Historian Charles Moore remarks in The Telegraph that war is great for socialism. “Its demands seem to overwhelm all normal considerations of liberty, privacy, property and diversity. It provides a seductive, but false model for the ensuing peace: let us all work together, all do what we’re told. … It is seductive because it purports to reward everyone equally for sacrifice. It is false because it assumes the benign agency of an ever-mightier state.”
The “war” in which we find ourselves is a socialist’s dream. In the name of conquering the virus, liberty is curtailed, collective action is exalted, expenditure from the public purse soars and the Government assumes responsibility for almost everything.
In a major emergency, only government has the power to command. Socialism’s sleight of hand, so well observed by George Orwell, is to pretend that emergency is a permanent state of being in which the state must go on running everything, forever. The writer Anthony Burgess believed, incidentally, that Orwell’s novel 1984 did not point to some future dystopia, but rather was a depiction of life under Britain’s Labour government in 1948 – with its propaganda, slogans, state coercion and physical decay.
As with the USSR after the war, the People’s Republic of China is now showing itself capable of advancing its people’s prosperity without freedom, by utilising its coercive power. The National Party has proved its willingness to tug its collective forelock to China over the past three decades. Miss Ardern will now be delighted to acquiesce to a regime with which she is ideologically aligned. She is sure to be joined by many fellow travellers on the ‘Chinese’ path, who don’t see any need for freedom – abroad or at home.
The legacy media, which are on the brink of becoming government-funded – and thus state-controlled – will no doubt endorse this view, realising Churchill’s ‘Gestapo’ prediction. Its more hysterical columnists (Lizzie Marvelly springs to mind) are virtual Communists anyway and will have no difficulty at all endorsing total state control. The allegedly ’sensible’ contingent (which includes the likes of Audrey Young and Fran O’Sullivan) will, I predict, write ‘considered’ pieces on the ‘kindness’ of centralised planning.

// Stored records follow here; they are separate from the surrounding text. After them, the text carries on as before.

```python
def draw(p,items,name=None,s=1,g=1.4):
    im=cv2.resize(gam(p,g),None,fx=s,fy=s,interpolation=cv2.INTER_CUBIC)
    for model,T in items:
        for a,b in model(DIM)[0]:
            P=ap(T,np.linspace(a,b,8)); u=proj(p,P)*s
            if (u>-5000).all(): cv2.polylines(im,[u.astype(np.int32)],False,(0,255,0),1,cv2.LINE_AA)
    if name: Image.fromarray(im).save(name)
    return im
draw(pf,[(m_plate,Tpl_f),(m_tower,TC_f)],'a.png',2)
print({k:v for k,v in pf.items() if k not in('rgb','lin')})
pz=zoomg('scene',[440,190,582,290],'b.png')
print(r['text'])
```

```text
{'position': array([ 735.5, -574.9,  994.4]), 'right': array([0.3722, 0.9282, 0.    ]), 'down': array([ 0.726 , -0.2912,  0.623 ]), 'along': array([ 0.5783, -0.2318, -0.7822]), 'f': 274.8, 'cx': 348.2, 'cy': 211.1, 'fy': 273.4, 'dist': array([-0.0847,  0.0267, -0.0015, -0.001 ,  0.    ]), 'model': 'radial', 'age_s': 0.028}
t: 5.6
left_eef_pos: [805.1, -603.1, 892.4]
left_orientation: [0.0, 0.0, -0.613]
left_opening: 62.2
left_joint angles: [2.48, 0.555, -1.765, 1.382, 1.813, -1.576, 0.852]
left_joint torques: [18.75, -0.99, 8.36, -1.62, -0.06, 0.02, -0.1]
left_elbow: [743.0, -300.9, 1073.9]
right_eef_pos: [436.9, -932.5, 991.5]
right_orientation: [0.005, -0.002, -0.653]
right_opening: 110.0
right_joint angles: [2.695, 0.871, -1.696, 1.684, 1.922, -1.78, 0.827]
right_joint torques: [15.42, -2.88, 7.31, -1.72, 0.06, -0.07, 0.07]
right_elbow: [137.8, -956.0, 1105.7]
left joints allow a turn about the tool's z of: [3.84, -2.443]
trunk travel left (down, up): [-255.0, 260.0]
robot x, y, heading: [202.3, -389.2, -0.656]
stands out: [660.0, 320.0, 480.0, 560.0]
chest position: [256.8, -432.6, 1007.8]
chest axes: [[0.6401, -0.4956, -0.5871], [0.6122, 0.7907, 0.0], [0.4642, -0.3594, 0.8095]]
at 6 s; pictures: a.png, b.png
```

Britain’s war did not end in 1945. The country endured a further five years of ‘perpetual war’ under socialist rule which was committed to rebuilding British society as an “ethical commonwealth”, using public ownership and controls to abolish both wealth and poverty. This included a massive expansion in public housing (under which development rights were nationalised), the widespread nationalisation of industry and the creation of the ‘cradle-to-grave’ welfare system, including the National Health Service – an unwieldy behemoth which is idolised and irrationally worshipped to this day.
Does any of this sound familiar?
Churchill did not return to government until 1951 and by that time it was too late. The damage took decades to undo, and much still seemingly cannot or will not be rolled back.
As in 1945, we are due for another Big Reset. The New Zealand public sees totalitarianism as an antidote to its difficulties, and as a respite from personal concern. Freedom in the West is never guaranteed. It is always being contested, and the most compelling attempts to constrain freedom are those which appeal to public safety. A willing public actually appears to want total state control.
As we free-fall into the yawning jaws of the Ardern safety net, we might gain some short-term comfort – but what will we give up? The Big Reset – an economic and a social reset – is upon us and so too, I am afraid, is the path to serfdom.